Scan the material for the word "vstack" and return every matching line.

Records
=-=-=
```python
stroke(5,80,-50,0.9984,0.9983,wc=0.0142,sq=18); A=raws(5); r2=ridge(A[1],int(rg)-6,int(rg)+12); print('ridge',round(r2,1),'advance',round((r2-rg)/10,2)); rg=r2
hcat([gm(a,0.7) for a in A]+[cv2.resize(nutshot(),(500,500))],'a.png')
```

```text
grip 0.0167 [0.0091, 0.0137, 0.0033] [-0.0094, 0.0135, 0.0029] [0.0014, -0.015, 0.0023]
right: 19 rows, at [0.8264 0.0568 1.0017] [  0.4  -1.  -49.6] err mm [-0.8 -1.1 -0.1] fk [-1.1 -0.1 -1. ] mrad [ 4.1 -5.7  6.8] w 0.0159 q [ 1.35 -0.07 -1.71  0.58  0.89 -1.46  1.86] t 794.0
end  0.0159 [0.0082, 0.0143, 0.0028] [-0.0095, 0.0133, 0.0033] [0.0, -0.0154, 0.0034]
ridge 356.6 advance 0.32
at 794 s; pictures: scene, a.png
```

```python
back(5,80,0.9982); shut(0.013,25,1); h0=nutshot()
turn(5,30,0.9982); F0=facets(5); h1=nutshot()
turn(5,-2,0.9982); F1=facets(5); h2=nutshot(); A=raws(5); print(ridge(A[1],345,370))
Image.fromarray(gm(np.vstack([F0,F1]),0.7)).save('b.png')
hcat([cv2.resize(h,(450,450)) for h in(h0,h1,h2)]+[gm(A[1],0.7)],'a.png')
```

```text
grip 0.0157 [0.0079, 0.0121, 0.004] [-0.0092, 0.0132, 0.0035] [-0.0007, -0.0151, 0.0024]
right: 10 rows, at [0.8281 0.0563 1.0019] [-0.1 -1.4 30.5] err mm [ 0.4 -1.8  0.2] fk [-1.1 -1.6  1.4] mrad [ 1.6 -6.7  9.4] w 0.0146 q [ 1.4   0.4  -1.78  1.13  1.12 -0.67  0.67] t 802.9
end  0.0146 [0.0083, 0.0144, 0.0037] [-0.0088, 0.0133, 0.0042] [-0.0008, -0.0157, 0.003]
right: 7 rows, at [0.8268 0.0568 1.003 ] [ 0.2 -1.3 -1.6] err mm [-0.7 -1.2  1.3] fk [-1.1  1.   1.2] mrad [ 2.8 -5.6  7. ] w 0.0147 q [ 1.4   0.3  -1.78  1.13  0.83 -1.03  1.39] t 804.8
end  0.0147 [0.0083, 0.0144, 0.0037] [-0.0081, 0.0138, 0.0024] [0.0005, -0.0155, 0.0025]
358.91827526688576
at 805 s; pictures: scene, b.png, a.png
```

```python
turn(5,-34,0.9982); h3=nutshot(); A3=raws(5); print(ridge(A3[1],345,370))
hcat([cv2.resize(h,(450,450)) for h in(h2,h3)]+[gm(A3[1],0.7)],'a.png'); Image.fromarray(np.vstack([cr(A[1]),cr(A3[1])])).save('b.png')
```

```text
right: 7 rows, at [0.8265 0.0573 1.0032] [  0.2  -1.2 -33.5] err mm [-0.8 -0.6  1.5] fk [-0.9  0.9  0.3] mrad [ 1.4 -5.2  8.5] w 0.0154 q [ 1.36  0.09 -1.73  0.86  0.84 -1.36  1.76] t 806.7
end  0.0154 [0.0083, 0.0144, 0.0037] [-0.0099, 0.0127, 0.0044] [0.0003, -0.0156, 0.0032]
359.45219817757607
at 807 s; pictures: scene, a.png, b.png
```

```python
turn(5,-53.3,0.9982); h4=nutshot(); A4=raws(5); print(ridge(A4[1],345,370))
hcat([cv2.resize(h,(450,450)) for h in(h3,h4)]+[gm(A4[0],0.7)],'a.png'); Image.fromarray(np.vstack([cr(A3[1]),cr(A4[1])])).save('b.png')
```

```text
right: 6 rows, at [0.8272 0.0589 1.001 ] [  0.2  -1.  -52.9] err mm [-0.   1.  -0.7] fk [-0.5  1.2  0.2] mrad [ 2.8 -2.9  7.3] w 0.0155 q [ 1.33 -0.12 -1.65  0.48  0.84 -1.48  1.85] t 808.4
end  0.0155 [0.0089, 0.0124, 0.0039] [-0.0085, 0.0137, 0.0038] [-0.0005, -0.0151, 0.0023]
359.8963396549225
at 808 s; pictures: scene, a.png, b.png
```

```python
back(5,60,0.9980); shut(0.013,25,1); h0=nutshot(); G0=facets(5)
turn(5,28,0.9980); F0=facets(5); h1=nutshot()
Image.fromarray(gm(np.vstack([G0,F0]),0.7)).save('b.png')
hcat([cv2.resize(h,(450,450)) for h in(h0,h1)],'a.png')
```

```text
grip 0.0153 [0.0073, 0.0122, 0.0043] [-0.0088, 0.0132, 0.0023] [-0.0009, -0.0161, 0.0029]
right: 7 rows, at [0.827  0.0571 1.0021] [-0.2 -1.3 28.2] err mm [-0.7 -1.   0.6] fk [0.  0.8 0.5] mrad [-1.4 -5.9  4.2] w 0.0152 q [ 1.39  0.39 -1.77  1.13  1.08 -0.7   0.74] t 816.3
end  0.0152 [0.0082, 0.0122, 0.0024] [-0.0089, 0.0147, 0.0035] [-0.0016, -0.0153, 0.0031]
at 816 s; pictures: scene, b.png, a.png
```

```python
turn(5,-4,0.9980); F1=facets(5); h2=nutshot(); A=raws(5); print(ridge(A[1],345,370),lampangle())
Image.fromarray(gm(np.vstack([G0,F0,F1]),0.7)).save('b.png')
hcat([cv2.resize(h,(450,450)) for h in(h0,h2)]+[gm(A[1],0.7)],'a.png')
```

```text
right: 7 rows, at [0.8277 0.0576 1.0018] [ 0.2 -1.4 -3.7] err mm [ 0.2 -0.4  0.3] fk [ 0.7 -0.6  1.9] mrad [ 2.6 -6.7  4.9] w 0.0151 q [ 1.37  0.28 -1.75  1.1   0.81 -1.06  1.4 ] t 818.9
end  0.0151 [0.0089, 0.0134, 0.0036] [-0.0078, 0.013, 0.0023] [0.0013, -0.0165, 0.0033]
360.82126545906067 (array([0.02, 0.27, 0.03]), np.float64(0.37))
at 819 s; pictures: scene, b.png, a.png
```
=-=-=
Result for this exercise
Image.fromarray(gm(np.vstack([F0,F1]),0.7)).save('b.png')
hcat([cv2.resize(h,(450,450)) for h in(h2,h3)]+[gm(A3[1],0.7)],'a.png'); Image.fromarray(np.vstack([cr(A[1]),cr(A3[1])])).save('b.png')
hcat([cv2.resize(h,(450,450)) for h in(h3,h4)]+[gm(A4[0],0.7)],'a.png'); Image.fromarray(np.vstack([cr(A3[1]),cr(A4[1])])).save('b.png')
Image.fromarray(gm(np.vstack([G0,F0]),0.7)).save('b.png')
Image.fromarray(gm(np.vstack([G0,F0,F1]),0.7)).save('b.png')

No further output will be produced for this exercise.